The mind still feels. Even in this drab, cold-beyond-cold chasm it functions well enough through one life's pleasures and pains. Perhaps I think of this body more now that I'm detached from it. The pain that splattered me with gore and rot had penetrated me to the core. They gave me no bond or guarantee. I gladly paid the tab for this expensive gift to find myself beyond the cancer pain, even in this temporary death. Ice to freeze those sores...

Something's different. Something's happening. I hear a sound like a flute that is purring low and softly. Then, dim colors sparkling at the edge of vision. The smell of snow-- not remembered, but a true perception. The smell of liquid nitrogen? The colors merge into a solid blue; I suddenly hear and feel my skin screaming in pain, beyond the cancer pain, shrieking now from skin through gut and bone-- and then it stops. The senses dead again, but now the body absolutely gone.

A different kind of numbness from before...If it is real death then it is nothing more. But then I heard my name. It was an alien thought that didn't come from me! The outside sought attention, the warm outside. I said I'd heard and in microseconds they transferred a million bits of truth: The life I bought was ready to be claimed. I could be thawed or perhaps my brain could. The body, however...is dead.

They might have a new, young body they can splice me to. A good chance, but if I die, it flops. Fifty-fifty maybe? A little less...the chance of death was figured in the price. But this requires some thought. I could remain for centuries in this state. Be content to live within my brain-- a metaphor made of frozen flesh-- my fate, at very worst, to sit and glaciate in ponderous senility.

At best a simple winking out. I did debate this for a wink or two. But my quest for the future self was not a slow surrender. I had to know what the future was like. They claimed I could be thawed. So here's the test. Let's throw the dice. It only worked part way. I felt the cold diminish at what seemed a rapid pace-- then realized what it was. The old ice-on-skin sensation on my face and new body; tingling, then I braced for pain, for frostbite pain, but it didn't come. The doctor's raced to save my future self, but lost their hold.

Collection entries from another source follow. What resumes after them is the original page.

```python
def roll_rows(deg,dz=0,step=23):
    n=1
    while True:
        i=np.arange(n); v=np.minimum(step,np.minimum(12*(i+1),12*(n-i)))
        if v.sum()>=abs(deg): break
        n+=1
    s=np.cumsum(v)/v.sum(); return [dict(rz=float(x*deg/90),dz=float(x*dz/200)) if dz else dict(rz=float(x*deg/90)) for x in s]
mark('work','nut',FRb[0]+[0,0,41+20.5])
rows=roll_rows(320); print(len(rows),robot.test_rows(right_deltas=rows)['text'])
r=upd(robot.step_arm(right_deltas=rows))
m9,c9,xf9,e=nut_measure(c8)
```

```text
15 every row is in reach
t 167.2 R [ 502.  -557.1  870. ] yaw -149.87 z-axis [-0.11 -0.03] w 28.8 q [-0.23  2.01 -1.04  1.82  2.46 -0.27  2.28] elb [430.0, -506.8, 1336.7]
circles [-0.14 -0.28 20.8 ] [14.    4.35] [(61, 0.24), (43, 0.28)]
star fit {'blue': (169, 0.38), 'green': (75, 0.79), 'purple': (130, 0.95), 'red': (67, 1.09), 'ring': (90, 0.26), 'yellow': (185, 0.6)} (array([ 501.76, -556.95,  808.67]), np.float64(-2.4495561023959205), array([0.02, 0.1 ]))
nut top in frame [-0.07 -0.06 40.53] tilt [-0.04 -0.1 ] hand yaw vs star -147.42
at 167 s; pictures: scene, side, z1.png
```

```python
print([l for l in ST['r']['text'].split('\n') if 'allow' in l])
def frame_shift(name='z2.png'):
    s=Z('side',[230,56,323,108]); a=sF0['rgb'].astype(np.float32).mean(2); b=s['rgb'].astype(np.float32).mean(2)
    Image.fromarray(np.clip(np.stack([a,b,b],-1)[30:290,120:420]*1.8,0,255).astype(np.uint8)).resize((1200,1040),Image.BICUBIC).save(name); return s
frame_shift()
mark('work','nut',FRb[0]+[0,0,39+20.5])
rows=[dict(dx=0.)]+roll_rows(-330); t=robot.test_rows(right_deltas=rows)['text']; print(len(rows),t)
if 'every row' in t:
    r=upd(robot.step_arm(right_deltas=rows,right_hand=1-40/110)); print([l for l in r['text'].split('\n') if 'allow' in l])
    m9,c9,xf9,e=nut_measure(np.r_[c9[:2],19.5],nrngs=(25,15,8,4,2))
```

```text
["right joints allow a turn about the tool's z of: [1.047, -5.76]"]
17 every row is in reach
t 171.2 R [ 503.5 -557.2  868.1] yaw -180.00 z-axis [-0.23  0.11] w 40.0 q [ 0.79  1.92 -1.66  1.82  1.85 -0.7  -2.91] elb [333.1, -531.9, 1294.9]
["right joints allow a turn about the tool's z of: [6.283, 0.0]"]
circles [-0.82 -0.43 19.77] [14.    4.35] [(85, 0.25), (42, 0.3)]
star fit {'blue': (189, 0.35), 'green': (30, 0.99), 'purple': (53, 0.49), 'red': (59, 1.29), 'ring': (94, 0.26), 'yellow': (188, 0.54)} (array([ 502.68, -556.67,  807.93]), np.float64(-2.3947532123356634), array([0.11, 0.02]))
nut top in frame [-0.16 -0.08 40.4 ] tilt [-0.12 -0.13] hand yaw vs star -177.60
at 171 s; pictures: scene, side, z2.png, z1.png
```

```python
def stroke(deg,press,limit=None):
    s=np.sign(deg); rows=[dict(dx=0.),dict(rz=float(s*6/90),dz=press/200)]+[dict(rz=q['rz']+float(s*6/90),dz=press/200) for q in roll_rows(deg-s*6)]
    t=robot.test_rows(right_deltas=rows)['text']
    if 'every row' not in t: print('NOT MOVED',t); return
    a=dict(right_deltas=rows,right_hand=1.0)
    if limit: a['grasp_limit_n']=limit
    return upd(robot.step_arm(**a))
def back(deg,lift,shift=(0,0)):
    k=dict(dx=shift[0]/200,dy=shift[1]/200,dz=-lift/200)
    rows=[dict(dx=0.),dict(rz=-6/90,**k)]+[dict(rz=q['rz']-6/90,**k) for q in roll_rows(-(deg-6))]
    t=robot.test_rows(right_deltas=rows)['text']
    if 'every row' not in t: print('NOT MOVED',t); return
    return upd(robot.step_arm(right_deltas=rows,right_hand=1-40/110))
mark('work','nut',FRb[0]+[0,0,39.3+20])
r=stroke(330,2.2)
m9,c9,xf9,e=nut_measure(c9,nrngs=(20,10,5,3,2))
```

I lost a neuron here and there, but wound up pretty much the same, in this private cryogenic cell. They offered me a choice: Be rolled around in a robot thing , alive, but bound, or I could keep my life on ice. Again and again they tried certain techniques, but after forty years this antique brain blinked and saw, blurred by tears, the chrome-white glare: the very room where I had come to die almost two centuries before. I braced again for pain, but it didn't come. They'd fixed that part. The body I bore was male and weak. Too weak to rise even if I were able to so what choice was I to choose?

I've survived enough years to see the polar star change. This antique brain, rebuilt, recharged, revived, until clever scientists contrived a body that would last. I hope to persevere until the heat death of the universe. We all should keep warm until that final chill. A million suns have risen since my birth: I'm old, but still too young for ashes or for the cold, damp depths of the earth.